La Motte-du-Caire, le Caire, Faucon-du-Caire. Parmi les Marcel et les Joseph locaux je découvre qu’un certain Onophre est tombé pour la France. Joli prénom. Dire qu’on est venu ponctionner ces régions comme les autres, les saigner de leurs hommes dans des plaines moins engageantes que cette vallée fertile. Une ferme vend des casses croûtes mais la route est encore longue. Je la dépasse à regret et salue un troupeau d’ânes. Au fur et à mesure, je me rends compte de mon erreur. Il n’y a rien d’ouvert dans ces villages espacés. De la faim, je passe à l’hypoglycémie. A Turriers, une pancarte indique qu’une boulangerie se trouve à 50 mètre à gauche. Fermé le mercredi. Je me sens comme un naufragé du désert face à un puis asséché. Je reprends la route, les joues creuse et les mains froides. Le col des Garcinets prend des airs de bout du monde. La descente se termine par des gorges intimidantes. Dans le décor qui nous fait rêver toute l’année, je pense à mes compagnons de route parisiens. J’aimerais qu’ils soient là car c’est pour vivre ces instants que nous nous astreignons à la routine de l’entrainement.
Les hôtels-restaurants désaffectés donnent à Espinasses l’aspect d’une ville fantôme. Si je ne trouve rien d’ouvert, je serais obligé de frapper aux portes. Sans cela, je n’aurais jamais la force d’entamer les deux ascensions qu’il me reste pour rentrer. Dans une boucherie-superette, je me rue sur deux malheureux Twix que je grignote en tremblant. Un vieil homme sort en trainant sa patte folle.
- Vous avez un beau vélo.
- Merci, mais il commence à manquer d’essence.
Heureusement, le sucre fait son effet.
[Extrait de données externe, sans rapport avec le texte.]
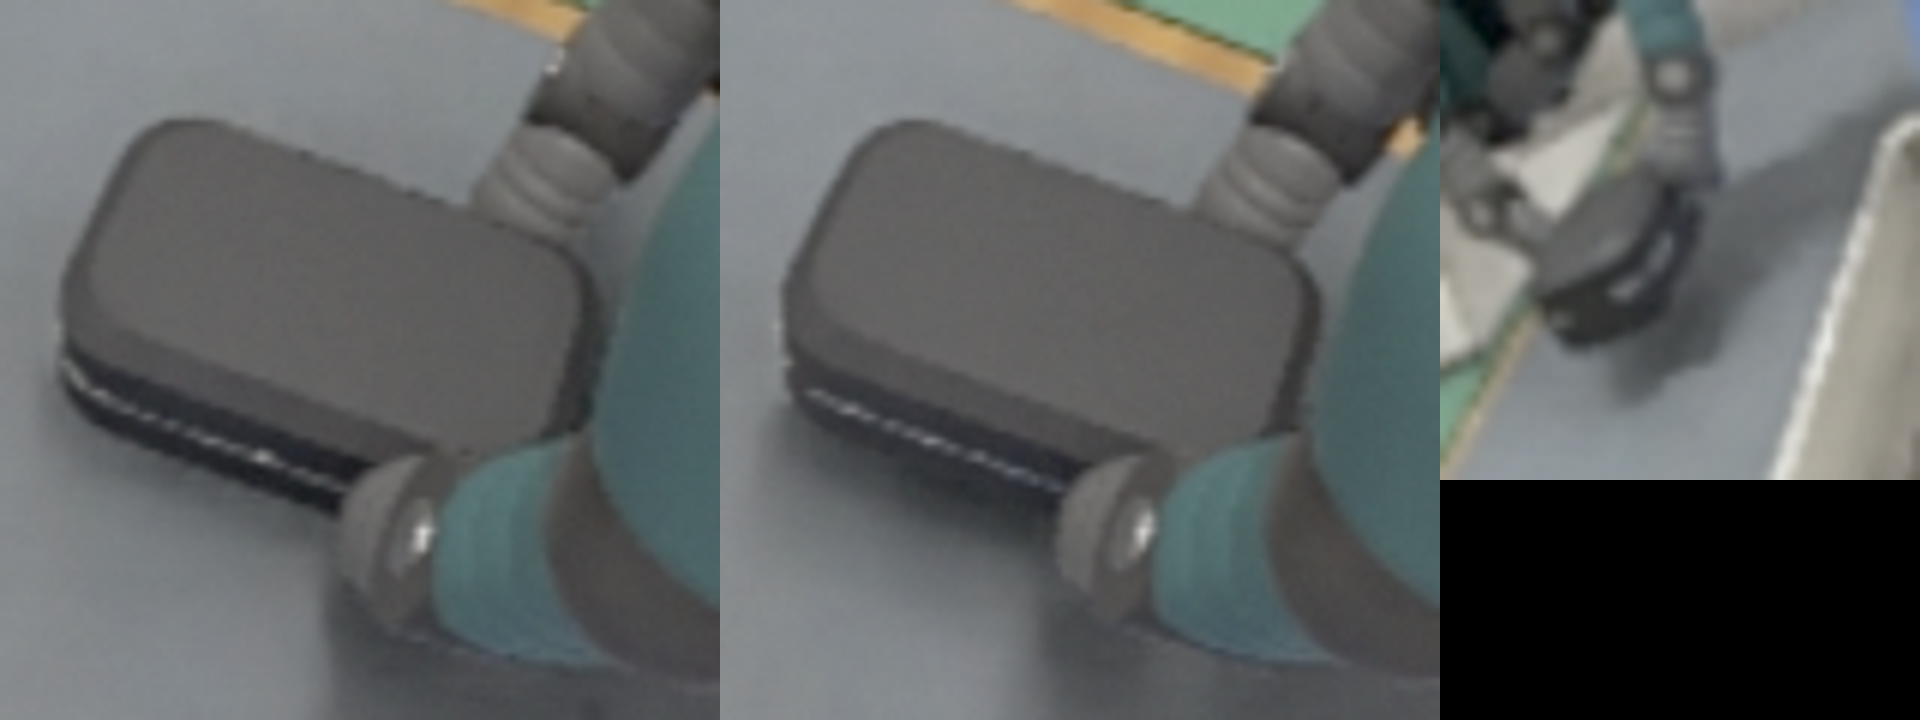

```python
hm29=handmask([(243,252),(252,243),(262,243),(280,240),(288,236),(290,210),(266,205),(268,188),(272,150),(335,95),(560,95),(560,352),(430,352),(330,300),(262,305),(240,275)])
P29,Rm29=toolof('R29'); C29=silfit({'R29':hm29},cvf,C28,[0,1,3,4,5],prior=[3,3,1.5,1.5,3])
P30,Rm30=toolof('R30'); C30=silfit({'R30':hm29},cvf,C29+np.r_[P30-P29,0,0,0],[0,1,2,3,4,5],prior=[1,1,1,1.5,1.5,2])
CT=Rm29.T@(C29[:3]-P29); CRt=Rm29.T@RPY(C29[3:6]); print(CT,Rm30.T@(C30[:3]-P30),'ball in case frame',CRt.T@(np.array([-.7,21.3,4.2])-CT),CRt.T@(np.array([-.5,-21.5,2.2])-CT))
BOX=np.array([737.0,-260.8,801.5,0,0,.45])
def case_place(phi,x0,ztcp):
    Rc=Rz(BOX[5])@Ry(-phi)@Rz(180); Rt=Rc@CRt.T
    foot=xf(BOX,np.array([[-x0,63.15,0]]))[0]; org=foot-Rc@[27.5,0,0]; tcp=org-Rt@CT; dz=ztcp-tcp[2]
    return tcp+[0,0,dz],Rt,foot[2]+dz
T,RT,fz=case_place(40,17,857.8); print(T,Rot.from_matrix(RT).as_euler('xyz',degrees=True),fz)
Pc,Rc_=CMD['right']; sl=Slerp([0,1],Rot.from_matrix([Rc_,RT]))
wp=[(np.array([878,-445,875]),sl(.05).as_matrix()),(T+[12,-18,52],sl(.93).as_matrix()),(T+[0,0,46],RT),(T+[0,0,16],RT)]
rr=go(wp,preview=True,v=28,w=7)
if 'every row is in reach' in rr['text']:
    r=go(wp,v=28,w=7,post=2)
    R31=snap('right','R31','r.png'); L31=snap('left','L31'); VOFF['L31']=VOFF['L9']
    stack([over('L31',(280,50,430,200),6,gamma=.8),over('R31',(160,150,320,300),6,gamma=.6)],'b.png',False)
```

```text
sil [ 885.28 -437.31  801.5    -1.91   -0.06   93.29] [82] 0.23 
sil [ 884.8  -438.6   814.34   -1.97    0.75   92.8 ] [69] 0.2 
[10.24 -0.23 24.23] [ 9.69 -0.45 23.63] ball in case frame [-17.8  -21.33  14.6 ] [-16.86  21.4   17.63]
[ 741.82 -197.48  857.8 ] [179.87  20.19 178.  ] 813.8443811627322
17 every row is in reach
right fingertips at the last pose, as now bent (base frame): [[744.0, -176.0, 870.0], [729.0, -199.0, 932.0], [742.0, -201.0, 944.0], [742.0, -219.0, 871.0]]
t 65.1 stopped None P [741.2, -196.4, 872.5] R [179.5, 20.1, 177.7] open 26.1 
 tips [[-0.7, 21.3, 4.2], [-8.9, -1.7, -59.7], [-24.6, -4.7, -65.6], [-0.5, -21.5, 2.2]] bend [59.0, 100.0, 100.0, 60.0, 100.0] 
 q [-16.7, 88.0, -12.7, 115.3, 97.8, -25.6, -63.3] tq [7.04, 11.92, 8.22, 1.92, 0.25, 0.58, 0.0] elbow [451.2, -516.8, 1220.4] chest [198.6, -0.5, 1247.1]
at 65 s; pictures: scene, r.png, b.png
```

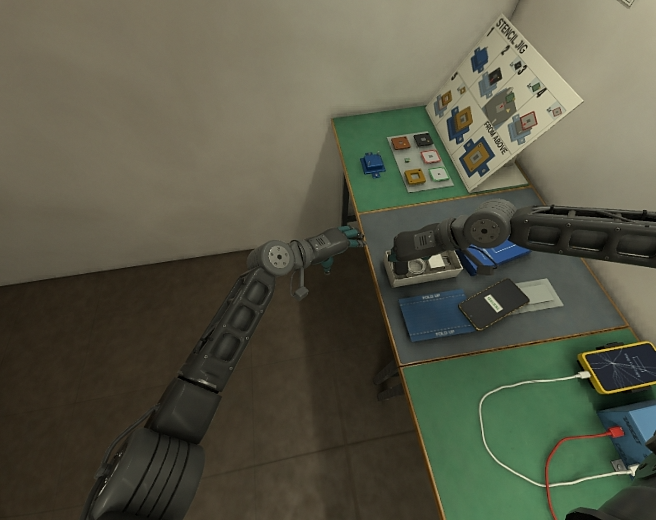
Je passe le barrage puis le col et trouve un élan étonnant dans la dernière côte. Je suis heureux. C’est tout de même pas mal, non ?
Pousse-café (17 km – 608 m de dénivelé)
Pour l’honneur, je décide de grimper jusqu’à la station de Réallon. Je guette l’instant précis ou le compteur m’indiquera que j’ai fini le travail. Les chiffres défilent. Lentement à la montée, incroyablement vite à la descente de ces lacets réguliers. Ça y est ! 500 kilomètres de montagne en solitaire ! Le dénivelé est en plus (13 837 mètres) et la maison n’accepte pas l’échec.
Dans le monde entier, les bouchons de champagne s’apprêtent à sauter. Entouré de ces montagnes que j’ai circonscrites à la pédale, cela me semble si loin. Je repose mon verre de génépi et ne peux m’empêcher de regarder les cartes. Je savoure un peu, beaucoup. Je tire des plans pour 2016.